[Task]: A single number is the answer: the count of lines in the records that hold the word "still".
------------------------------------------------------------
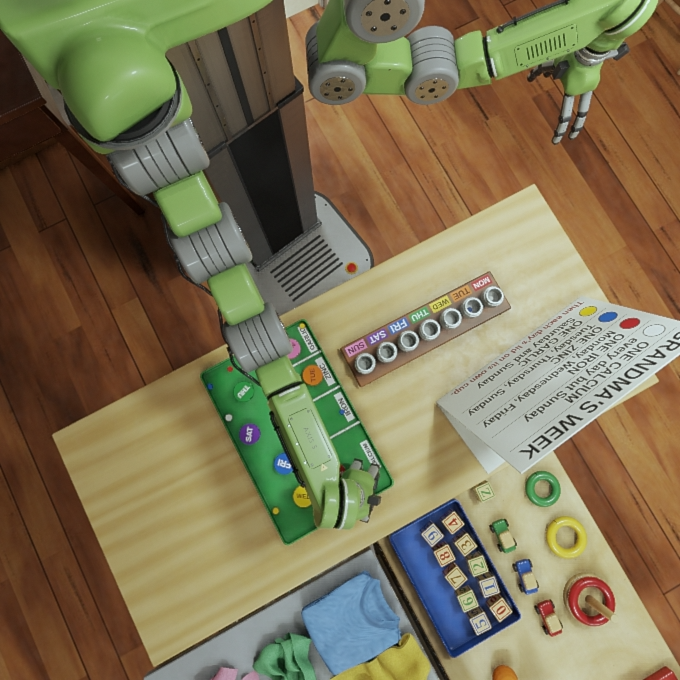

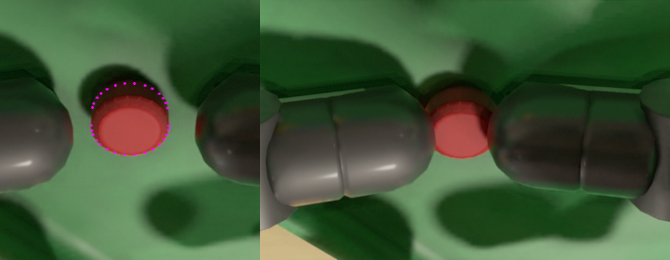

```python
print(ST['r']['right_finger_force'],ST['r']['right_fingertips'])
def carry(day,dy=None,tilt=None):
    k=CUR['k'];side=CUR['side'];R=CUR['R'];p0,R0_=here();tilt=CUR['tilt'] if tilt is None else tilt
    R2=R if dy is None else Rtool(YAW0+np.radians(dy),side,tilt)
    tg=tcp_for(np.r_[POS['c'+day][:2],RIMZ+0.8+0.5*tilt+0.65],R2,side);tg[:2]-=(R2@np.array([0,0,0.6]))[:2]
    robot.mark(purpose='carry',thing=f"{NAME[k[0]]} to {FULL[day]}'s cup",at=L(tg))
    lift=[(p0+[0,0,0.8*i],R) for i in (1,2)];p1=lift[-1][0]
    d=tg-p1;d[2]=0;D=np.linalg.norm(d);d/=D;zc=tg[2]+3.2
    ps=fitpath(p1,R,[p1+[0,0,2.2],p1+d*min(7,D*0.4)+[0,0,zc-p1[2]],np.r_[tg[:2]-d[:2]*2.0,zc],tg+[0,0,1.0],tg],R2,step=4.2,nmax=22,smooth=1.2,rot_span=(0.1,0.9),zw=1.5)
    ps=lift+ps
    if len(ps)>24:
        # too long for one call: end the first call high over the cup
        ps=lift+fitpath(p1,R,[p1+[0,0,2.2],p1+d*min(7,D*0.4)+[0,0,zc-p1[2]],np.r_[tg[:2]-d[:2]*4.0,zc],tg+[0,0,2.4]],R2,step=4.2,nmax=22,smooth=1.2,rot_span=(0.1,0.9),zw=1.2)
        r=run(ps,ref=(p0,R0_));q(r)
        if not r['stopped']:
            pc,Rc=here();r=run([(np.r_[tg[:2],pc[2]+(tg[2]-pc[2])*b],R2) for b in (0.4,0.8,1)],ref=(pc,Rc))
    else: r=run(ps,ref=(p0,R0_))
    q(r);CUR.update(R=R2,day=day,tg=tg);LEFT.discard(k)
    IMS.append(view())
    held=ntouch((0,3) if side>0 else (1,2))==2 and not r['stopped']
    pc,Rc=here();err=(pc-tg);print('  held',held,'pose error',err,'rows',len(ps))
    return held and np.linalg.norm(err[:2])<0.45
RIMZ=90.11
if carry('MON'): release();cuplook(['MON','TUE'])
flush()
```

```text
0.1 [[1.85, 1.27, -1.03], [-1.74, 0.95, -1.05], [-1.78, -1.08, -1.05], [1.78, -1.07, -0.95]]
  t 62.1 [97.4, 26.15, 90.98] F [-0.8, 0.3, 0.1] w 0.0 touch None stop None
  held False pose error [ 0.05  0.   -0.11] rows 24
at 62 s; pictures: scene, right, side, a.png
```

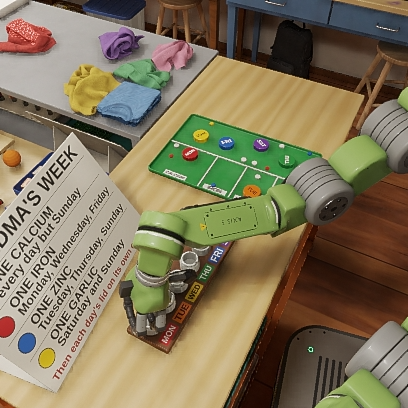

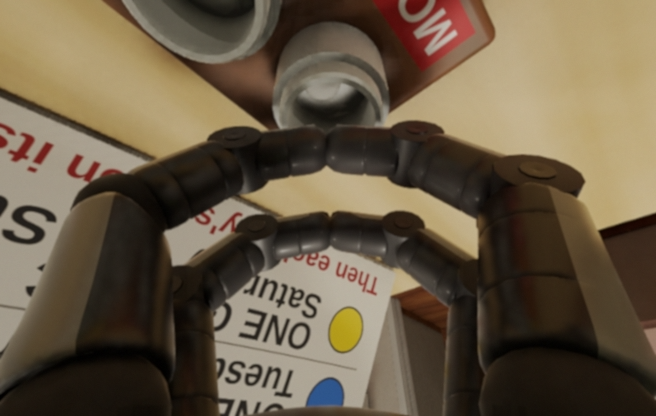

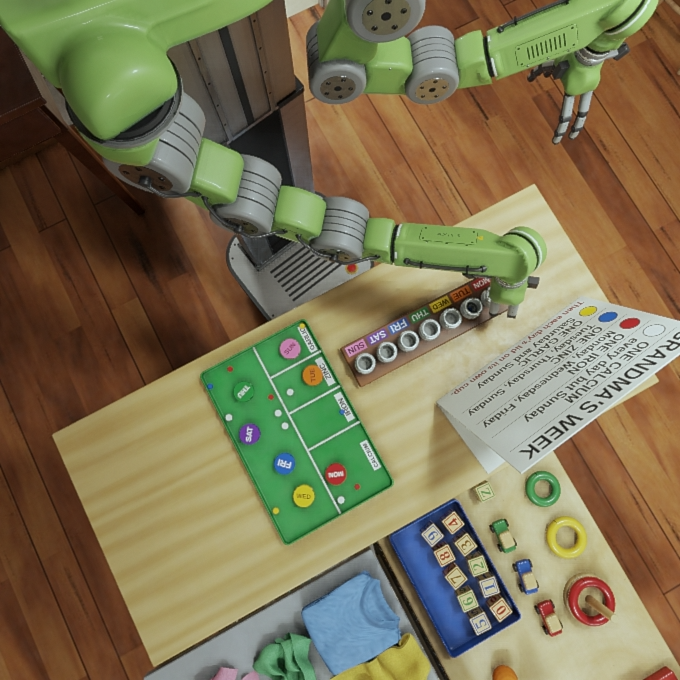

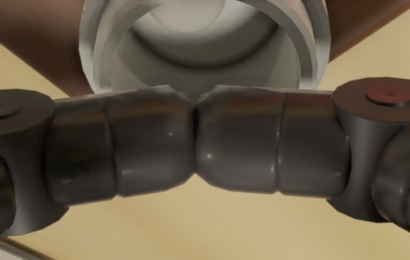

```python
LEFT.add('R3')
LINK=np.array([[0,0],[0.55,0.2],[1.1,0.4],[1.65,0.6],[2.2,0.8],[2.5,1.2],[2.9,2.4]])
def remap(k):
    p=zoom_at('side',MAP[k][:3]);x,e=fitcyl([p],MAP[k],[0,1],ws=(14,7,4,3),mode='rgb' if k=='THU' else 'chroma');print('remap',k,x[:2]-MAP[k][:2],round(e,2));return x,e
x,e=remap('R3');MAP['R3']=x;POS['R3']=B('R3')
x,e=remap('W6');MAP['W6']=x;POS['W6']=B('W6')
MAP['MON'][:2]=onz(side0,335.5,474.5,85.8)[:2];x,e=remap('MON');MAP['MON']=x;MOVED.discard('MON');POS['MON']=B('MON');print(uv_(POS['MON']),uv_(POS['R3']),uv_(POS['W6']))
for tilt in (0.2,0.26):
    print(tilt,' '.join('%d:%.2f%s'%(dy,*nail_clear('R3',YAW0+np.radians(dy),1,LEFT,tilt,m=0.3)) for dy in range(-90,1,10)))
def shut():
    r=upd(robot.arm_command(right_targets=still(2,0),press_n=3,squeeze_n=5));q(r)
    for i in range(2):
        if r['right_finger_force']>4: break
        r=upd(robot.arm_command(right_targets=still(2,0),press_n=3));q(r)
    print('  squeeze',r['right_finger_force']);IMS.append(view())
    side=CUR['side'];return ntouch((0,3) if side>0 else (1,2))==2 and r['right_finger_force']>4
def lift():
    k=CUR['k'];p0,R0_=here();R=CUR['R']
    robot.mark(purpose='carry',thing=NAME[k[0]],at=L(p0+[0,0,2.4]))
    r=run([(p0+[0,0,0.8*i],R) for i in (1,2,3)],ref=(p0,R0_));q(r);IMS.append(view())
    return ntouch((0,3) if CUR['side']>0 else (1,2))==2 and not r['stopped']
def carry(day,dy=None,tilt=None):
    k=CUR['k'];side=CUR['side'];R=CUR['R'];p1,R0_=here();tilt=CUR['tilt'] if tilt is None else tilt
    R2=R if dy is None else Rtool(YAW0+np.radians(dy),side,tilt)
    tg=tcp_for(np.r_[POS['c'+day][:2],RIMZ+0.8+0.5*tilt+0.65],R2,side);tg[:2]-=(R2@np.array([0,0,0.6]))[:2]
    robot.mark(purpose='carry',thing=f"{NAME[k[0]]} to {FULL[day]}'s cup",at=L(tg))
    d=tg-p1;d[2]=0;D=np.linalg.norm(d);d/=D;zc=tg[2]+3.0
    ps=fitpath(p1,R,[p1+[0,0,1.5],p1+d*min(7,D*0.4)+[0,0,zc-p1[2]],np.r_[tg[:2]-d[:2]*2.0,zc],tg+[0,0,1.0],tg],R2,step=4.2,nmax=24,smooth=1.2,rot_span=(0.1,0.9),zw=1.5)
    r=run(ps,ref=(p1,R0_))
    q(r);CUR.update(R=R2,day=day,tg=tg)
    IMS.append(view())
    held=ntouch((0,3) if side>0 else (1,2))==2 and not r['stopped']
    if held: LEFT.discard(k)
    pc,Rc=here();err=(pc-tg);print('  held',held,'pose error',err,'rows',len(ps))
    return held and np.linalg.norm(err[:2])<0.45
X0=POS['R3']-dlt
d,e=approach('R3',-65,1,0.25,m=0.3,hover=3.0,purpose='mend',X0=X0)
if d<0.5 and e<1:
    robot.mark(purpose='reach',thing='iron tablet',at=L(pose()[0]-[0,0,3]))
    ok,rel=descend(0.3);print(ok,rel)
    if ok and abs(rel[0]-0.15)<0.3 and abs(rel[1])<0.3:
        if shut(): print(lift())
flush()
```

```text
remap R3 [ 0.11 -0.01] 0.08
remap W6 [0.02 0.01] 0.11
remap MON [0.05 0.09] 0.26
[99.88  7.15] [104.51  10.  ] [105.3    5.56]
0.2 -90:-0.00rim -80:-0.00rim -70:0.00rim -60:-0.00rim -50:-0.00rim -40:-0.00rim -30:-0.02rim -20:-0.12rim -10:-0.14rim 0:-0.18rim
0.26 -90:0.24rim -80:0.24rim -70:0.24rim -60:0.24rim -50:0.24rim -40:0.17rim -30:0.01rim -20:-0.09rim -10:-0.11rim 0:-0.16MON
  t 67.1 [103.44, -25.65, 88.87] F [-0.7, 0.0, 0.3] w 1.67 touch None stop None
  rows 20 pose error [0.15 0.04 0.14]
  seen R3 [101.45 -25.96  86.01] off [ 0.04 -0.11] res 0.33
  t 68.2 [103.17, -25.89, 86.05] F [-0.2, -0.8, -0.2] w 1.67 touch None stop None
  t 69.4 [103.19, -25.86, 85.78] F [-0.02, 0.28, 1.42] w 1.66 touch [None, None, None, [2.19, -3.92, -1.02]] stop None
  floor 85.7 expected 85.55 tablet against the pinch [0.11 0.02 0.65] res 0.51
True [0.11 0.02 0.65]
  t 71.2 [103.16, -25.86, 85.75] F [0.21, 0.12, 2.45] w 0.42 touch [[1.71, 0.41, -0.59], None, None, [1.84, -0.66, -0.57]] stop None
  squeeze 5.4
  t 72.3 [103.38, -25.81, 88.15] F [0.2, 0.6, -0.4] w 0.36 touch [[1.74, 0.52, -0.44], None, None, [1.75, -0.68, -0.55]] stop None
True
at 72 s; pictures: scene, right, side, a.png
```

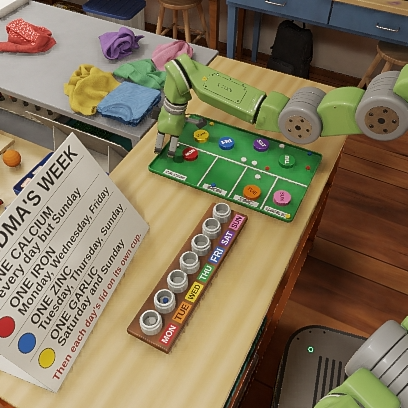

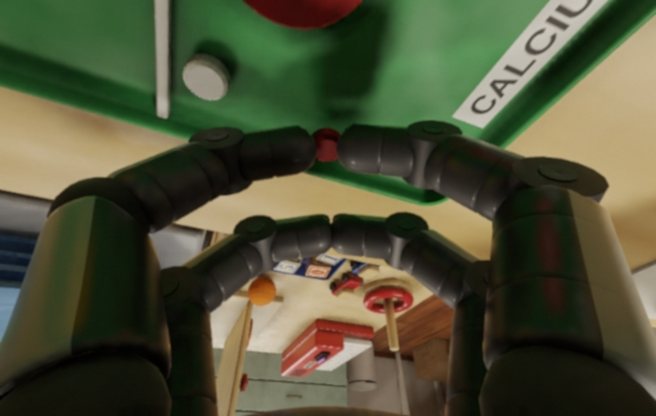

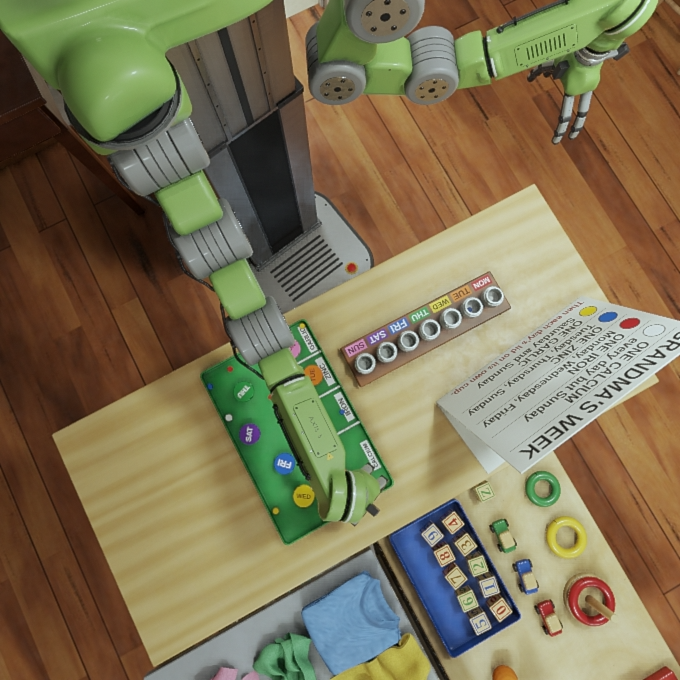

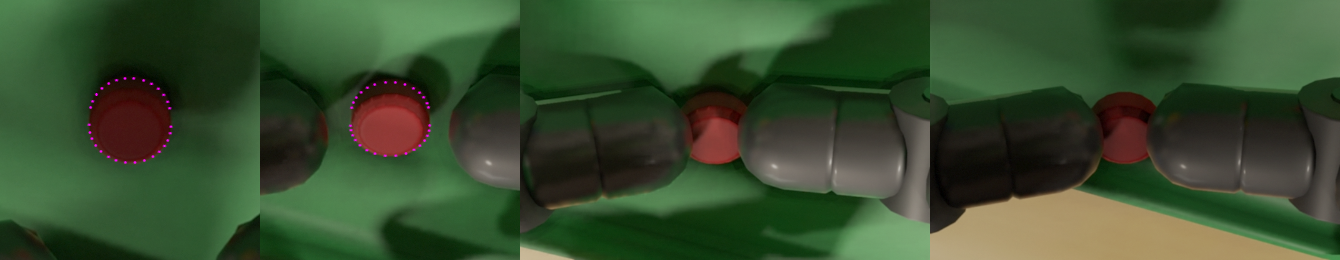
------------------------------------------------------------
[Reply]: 2